Multiple studies have reported improvements in family members’ depression, anxiety, and anger after CRAFT. This isn’t because they “developed better tolerance” — it’s because the program explicitly includes the family rebuilding their own life. Family members of someone with addiction often spend years with their own activities and relationships sidelined by the situation. CRAFT includes work to gradually restore those.
As the data on people who supported others showed, there’s a way in which people regain themselves through doing things. The same seems to apply to family members.
Summary
“Stop enabling” is partly correct. As long as you continue to clean up consequences, the person has fewer opportunities to face them. That’s true.
But “if you cut them off, they’ll change” or “let them fall as far as they can fall” isn’t supported by the research. Addiction is a condition involving chronic changes in the brain. It doesn’t move under punishment, shame, or coldness. More often, it moves further away.
What the science currently points to is a more nuanced posture. Don’t engage with the addictive behavior. Don’t clean up after it. But during sober time, during reasonable judgment, do engage. And the family also needs care.
Don’t carry it alone. In the U.S., Al-Anon (for family of alcoholics), Gam-Anon (for family of compulsive gamblers), SMART Recovery’s Family & Friends program, and CRAFT-trained therapists provide entry points. The SAMHSA National Helpline (1-800-662-HELP) can connect you to local resources.
If a family member burns themselves out trying to support, the person doesn’t get saved either, and the family also breaks. Getting out of that pattern takes both stopping the enabling and building structures that support you.
References
- Miller WR, Meyers RJ, Tonigan JS. Engaging the unmotivated in treatment for alcohol problems: a comparison of three strategies for intervention through family members. Journal of Consulting and Clinical Psychology. 1999;67(5):688-697.
- White WL, Miller WR. The use of confrontation in addiction treatment: History, science, and time for change. Counselor. 2007;8(4):12-30.
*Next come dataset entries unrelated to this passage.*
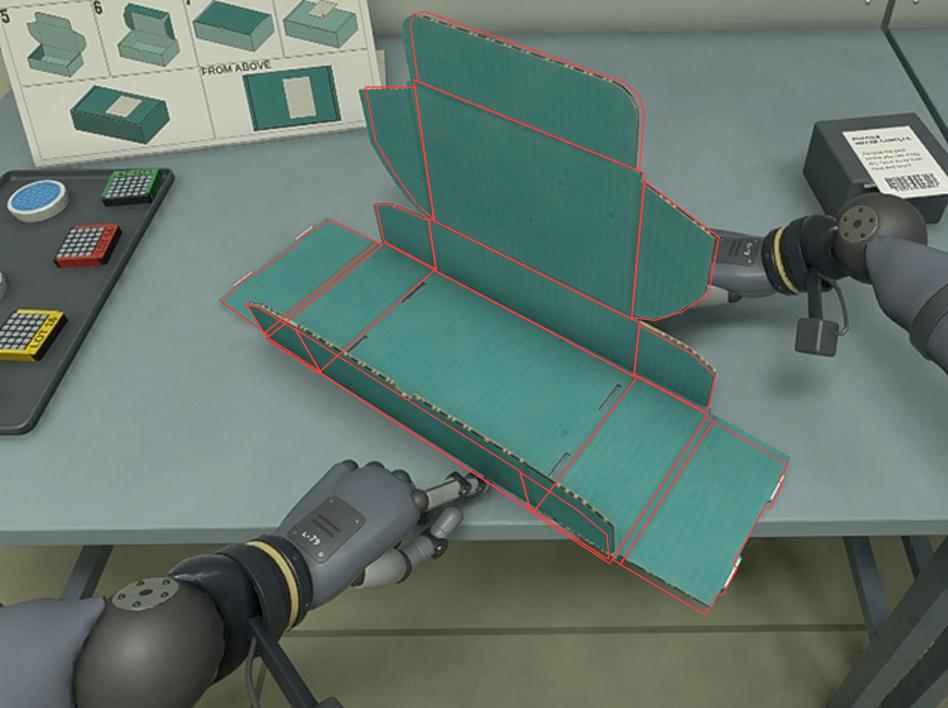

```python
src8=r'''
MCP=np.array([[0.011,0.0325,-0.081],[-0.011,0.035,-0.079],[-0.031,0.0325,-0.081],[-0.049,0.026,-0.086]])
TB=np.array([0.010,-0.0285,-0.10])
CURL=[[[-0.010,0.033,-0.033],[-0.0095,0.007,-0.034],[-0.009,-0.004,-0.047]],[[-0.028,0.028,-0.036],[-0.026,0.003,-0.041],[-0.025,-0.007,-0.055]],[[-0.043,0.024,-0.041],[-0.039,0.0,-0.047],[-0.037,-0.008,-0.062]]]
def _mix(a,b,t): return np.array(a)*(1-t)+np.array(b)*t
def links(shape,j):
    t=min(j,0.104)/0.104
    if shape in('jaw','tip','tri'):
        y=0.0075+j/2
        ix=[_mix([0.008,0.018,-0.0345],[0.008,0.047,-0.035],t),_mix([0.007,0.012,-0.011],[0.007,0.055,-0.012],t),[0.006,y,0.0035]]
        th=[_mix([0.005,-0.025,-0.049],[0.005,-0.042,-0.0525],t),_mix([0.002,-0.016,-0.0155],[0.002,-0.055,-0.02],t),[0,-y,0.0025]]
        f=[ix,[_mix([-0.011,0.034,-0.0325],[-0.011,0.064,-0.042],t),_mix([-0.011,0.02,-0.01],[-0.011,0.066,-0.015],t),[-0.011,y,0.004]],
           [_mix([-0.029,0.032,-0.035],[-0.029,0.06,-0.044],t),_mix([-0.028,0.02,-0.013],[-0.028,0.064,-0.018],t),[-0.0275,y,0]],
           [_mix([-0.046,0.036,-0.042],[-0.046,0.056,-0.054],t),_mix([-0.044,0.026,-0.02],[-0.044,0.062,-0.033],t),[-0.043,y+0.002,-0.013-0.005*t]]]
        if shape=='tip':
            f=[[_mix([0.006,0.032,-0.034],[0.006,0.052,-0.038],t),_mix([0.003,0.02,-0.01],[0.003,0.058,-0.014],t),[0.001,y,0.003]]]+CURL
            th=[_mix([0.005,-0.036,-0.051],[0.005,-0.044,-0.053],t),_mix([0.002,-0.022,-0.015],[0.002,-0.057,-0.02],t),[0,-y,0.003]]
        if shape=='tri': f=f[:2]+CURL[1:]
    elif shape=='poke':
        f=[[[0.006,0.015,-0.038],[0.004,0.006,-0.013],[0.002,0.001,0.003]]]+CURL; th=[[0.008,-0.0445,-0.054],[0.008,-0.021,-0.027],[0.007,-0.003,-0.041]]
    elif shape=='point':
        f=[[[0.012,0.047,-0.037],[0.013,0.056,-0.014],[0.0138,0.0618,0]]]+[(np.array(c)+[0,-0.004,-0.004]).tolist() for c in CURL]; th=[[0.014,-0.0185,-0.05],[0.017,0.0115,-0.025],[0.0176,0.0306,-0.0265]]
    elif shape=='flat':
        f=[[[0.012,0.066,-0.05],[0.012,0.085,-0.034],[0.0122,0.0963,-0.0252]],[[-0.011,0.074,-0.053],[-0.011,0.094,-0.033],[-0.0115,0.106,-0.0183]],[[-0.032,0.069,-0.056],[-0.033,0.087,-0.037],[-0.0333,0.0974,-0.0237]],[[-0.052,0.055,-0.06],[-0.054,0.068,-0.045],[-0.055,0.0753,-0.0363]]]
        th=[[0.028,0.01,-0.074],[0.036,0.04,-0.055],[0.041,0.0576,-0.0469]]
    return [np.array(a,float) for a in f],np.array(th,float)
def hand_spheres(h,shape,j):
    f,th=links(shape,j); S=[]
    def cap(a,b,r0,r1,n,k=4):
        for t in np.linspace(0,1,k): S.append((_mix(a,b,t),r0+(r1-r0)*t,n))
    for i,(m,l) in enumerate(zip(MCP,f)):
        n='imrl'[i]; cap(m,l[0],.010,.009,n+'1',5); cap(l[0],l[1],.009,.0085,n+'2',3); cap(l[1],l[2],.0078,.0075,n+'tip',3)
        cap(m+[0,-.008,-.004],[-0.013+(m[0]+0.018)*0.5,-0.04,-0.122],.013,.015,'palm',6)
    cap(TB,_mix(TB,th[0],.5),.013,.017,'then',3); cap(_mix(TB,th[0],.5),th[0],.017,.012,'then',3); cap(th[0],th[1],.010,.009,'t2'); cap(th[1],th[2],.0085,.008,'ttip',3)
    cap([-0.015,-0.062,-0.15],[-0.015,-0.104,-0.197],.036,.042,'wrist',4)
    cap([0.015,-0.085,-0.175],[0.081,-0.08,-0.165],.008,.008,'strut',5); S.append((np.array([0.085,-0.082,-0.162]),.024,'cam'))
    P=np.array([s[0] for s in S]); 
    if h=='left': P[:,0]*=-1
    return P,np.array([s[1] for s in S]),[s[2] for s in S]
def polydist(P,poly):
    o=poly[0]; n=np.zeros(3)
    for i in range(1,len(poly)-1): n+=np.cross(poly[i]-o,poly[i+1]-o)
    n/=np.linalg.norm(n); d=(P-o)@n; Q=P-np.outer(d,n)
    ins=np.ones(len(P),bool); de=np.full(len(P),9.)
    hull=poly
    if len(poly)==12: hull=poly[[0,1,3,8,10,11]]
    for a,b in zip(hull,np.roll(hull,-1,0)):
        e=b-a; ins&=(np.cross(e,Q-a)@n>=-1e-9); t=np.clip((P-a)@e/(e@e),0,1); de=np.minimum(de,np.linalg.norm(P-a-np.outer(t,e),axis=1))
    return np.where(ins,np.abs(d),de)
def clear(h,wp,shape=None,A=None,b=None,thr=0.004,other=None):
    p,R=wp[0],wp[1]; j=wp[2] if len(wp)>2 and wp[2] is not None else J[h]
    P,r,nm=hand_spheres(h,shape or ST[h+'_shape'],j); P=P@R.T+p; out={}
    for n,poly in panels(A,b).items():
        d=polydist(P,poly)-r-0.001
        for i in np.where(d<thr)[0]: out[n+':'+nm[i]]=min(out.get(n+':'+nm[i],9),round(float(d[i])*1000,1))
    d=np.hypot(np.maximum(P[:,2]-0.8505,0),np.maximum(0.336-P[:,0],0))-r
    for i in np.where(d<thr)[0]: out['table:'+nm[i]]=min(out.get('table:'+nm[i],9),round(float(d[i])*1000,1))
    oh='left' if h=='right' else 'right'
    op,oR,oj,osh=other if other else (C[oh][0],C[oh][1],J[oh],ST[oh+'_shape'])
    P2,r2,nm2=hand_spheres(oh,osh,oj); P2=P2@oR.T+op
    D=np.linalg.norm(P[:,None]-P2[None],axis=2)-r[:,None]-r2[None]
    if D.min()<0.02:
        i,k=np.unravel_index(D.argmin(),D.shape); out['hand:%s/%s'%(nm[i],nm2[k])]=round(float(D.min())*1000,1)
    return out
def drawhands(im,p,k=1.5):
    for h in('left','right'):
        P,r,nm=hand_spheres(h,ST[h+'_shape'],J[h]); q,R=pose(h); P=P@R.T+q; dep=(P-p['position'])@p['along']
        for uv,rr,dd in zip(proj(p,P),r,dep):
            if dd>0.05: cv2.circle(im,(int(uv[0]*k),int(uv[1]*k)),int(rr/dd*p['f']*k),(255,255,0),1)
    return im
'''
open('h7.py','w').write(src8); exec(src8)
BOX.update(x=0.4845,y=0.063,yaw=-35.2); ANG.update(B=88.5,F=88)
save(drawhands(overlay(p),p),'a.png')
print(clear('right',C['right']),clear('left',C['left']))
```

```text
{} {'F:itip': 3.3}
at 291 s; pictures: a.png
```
- Foote J, Wilkens C, Kosanke N, Higgs S. Beyond Addiction: How Science and Kindness Help People Change. Scribner, 2014.
- Smith JE, Meyers RJ. Motivating Substance Abusers to Enter Treatment: Working with Family Members. Guilford Press, 2004.
- Roozen HG, de Waart R, van der Kroft P. Community reinforcement and family training: an effective option to engage treatment-resistant substance-abusing individuals in treatment. Addiction. 2010;105(10):1729-1738.